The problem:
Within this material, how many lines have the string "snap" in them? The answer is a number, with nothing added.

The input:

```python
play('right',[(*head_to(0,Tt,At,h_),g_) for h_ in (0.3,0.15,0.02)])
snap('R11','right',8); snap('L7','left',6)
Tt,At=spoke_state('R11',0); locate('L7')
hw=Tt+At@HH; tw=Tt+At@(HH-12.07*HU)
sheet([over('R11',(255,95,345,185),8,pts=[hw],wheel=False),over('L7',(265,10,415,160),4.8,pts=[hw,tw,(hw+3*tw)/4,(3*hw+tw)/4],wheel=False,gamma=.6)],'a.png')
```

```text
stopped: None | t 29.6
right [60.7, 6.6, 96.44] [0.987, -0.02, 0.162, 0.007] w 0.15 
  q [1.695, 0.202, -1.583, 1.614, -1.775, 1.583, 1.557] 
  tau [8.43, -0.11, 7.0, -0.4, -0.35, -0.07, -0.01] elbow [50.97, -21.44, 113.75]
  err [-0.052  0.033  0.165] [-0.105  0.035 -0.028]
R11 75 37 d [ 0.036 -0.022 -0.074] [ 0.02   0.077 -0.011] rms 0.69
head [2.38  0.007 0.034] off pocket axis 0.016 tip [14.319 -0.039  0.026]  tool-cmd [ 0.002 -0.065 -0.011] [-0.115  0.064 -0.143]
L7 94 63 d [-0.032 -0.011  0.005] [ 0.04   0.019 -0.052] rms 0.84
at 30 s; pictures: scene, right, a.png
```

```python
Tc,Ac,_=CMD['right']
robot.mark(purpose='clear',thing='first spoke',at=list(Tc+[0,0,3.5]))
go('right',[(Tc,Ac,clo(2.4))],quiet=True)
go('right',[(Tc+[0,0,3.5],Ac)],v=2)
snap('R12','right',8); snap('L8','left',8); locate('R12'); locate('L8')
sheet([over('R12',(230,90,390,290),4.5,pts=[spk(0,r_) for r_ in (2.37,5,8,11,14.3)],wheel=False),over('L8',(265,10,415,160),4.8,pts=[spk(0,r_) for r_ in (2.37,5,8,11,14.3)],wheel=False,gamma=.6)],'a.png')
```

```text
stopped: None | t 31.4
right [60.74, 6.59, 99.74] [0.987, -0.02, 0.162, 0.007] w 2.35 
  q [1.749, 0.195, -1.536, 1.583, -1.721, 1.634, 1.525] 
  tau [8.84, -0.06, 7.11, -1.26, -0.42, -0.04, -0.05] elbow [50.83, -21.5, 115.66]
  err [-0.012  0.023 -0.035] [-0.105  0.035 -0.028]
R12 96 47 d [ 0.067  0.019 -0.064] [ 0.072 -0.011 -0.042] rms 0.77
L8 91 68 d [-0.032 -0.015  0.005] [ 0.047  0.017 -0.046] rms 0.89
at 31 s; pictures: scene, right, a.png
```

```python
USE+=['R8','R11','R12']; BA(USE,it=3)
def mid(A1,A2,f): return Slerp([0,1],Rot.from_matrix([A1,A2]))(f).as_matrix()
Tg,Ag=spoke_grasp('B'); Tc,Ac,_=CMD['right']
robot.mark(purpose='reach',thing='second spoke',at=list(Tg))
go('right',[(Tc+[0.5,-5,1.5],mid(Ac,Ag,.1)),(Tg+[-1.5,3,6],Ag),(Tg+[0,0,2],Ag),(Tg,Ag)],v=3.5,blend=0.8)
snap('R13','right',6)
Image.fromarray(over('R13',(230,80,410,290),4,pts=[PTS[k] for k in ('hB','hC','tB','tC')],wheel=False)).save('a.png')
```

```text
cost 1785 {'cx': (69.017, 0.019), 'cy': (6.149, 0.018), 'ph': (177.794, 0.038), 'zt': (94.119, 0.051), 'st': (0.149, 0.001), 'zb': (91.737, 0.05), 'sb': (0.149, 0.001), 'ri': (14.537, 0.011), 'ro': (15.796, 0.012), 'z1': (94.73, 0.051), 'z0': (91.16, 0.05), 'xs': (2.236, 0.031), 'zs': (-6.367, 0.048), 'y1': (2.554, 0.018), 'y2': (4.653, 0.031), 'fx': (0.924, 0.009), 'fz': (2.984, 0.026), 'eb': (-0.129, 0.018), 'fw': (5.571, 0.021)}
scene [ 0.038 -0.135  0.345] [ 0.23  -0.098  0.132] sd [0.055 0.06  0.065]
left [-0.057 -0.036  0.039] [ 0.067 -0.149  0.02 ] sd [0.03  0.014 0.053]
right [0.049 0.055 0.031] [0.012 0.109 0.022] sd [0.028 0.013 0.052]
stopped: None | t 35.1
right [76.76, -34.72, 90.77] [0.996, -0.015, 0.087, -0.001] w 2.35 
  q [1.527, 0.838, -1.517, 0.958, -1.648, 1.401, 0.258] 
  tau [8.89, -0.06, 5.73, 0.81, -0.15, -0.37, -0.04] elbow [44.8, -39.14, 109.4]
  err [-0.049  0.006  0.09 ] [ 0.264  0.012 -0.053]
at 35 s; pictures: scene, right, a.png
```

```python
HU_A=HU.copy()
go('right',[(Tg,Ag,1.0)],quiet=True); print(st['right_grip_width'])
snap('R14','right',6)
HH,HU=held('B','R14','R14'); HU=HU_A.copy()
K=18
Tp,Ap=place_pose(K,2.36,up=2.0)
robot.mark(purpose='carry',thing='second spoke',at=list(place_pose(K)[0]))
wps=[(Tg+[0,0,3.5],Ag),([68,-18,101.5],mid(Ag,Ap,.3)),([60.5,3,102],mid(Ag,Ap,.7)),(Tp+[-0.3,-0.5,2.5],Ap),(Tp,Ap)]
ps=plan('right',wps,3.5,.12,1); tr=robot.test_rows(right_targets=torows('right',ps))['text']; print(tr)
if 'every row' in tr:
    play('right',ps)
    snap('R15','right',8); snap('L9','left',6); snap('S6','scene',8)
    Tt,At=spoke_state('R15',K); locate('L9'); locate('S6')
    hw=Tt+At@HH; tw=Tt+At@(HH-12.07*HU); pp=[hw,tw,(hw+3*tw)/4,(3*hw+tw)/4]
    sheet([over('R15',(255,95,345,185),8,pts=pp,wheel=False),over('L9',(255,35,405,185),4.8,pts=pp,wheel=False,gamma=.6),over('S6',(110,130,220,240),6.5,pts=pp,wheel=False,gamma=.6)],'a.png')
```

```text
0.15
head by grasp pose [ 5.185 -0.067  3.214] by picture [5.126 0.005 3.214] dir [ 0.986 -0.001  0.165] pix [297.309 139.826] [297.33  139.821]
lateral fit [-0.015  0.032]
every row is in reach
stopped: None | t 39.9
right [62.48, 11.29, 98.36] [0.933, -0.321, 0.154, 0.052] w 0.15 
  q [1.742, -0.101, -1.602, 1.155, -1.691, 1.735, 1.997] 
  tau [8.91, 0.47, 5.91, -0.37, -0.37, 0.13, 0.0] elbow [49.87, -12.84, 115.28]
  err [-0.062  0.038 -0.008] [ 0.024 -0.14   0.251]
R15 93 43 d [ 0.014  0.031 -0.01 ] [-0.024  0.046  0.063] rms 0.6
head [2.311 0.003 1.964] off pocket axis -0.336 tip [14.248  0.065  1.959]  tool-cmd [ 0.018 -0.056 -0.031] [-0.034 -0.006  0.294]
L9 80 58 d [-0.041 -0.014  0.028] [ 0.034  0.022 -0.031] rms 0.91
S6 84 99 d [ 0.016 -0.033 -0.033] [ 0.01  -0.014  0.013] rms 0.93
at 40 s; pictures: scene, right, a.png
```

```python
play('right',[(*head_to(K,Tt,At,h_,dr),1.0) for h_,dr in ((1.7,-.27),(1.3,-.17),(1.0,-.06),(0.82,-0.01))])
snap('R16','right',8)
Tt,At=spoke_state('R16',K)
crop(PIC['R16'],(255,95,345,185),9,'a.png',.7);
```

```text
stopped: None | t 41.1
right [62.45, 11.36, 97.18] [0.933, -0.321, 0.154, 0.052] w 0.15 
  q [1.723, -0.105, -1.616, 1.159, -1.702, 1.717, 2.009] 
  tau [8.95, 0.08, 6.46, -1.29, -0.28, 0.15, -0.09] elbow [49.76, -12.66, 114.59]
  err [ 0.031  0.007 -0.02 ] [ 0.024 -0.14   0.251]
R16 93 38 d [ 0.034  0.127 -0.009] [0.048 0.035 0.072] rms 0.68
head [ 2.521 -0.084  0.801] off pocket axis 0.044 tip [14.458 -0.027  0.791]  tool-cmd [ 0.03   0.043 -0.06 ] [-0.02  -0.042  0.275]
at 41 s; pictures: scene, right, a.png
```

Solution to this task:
6